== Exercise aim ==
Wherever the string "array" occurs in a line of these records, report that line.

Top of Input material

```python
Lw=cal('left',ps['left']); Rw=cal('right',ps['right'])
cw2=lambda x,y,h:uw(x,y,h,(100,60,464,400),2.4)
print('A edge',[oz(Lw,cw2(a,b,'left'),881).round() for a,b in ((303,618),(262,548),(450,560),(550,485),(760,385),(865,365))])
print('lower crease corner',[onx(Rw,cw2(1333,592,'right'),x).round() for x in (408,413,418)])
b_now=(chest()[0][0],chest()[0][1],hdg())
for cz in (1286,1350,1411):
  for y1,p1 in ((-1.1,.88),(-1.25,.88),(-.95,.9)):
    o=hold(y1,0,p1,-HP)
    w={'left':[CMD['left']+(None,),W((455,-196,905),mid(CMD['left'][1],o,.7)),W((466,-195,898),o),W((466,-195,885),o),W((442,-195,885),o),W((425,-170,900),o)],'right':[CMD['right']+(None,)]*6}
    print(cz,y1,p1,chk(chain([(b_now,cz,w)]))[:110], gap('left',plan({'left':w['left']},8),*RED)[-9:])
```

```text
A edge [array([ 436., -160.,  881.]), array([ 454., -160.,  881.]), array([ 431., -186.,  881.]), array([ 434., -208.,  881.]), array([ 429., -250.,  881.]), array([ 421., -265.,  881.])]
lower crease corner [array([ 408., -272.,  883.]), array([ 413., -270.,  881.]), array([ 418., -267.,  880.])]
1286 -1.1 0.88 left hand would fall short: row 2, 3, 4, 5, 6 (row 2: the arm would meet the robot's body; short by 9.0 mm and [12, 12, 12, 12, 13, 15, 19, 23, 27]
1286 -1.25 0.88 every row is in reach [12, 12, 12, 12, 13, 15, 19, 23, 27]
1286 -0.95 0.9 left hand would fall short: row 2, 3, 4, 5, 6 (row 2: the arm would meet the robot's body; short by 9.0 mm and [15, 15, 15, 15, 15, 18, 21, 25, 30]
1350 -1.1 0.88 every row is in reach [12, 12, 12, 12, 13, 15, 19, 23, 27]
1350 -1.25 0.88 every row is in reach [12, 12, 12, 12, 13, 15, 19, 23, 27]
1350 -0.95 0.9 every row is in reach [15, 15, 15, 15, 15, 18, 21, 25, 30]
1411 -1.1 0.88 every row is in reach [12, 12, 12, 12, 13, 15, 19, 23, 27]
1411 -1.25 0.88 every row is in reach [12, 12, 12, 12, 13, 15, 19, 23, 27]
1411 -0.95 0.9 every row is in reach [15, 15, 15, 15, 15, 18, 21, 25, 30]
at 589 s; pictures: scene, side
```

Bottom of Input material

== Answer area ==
A edge [array([ 436., -160.,  881.]), array([ 454., -160.,  881.]), array([ 431., -186.,  881.]), array([ 434., -208.,  881.]), array([ 429., -250.,  881.]), array([ 421., -265.,  881.])]
lower crease corner [array([ 408., -272.,  883.]), array([ 413., -270.,  881.]), array([ 418., -267.,  880.])]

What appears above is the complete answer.